Proteomic identification of factors associated with nicotinic acetylcholine receptors (nAChRs)
Proteins that act as regulators of nAChR function, for example through direct post-translational modification (like protein kinases), must physically interact with nAChR subunits. Thus they can be identified through biochemical co-purification with nAChRs. We have purified the so-called levamisole-sensitive nAChR from C. elegans, which is expressed in both muscles and many neurons (including motorneurons). To do this, we used the tandem affinity purification (TAP; see below). Proteins that were co-purified with TAP-tagged levamisole receptor subunits were identified in the whole sample, using 2D-HPLC of trypsin-digested peptides and nanoelectrospray-tandem mass spectrometry. In addition to abundant nAChR subunits, we could identify proteins that interact with the nAChR with very low affinity, and thus were highly underrepresented in the sample. To distinguish those from co-isolated contaminating proteins, we use a functional assay. Each of the proteins is depleted in vivo using doublestranded RNA interference (RNAi), and the responses of these animals to nicotine are then assayed.
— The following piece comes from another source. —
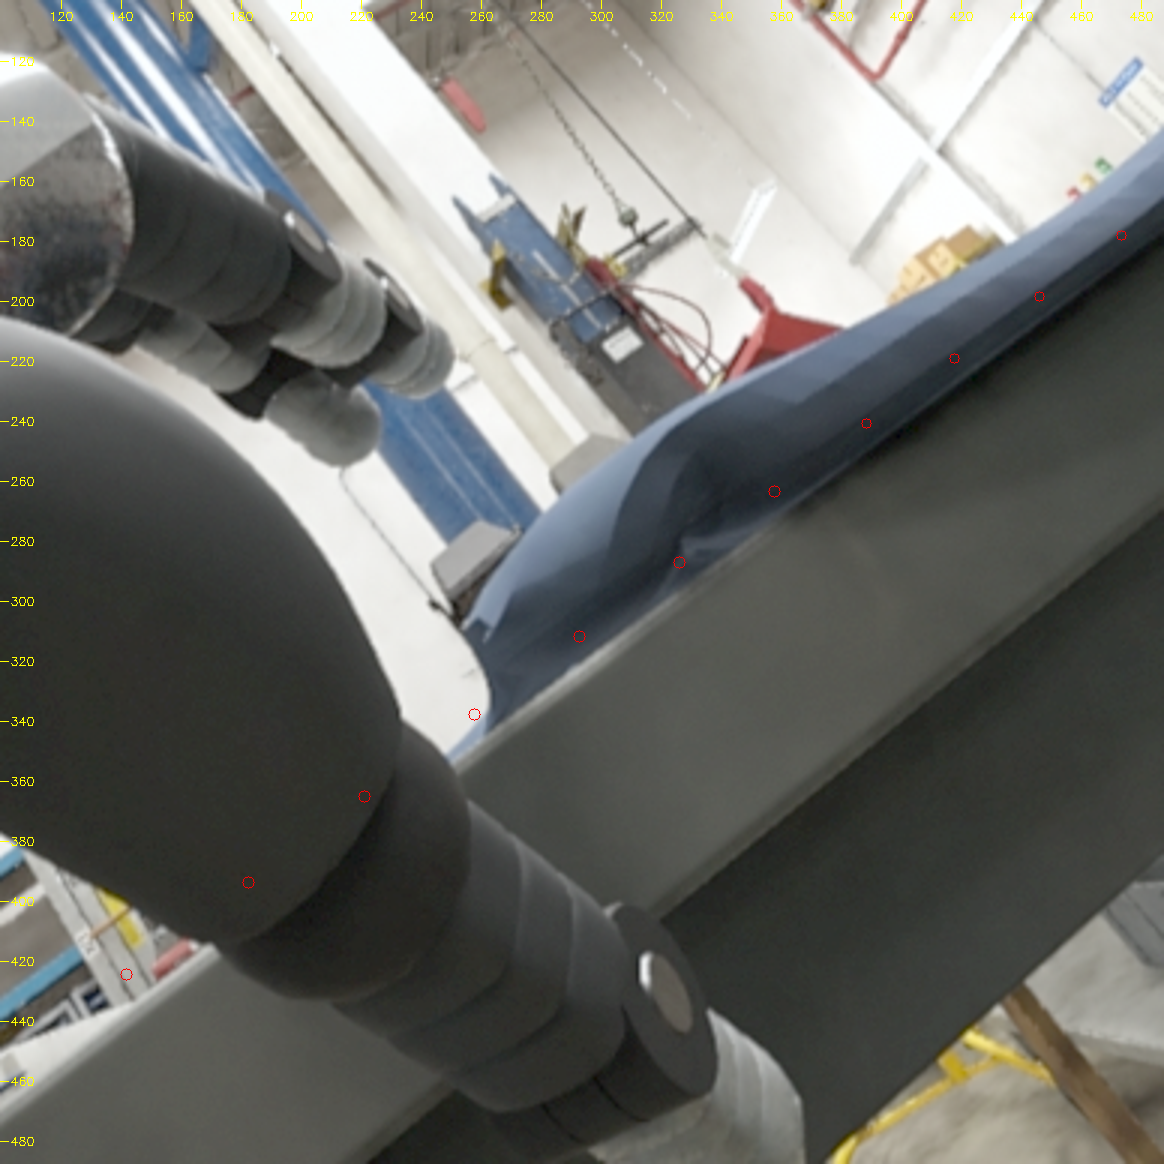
Thus we could identify a number of proteins whose depletion either caused nicotine resistance or hypersensitivity, making them prime candidates for factors affecting nAChR biology. We are characterizing these proteins in detail, and two of these proteins were found to act in the ER to influence the subunit composition of nAChRs. Gottschalk et al., 2005, EMBO J. 24, p 2566-2578. Almedom RB, Liewald J, Hernando G, Schultheis C, Rayes D, Pan J, Schedletzky T, Hutter H, Bouzat C, Gottschalk A. 2009. EMBO J. 28:2636-49.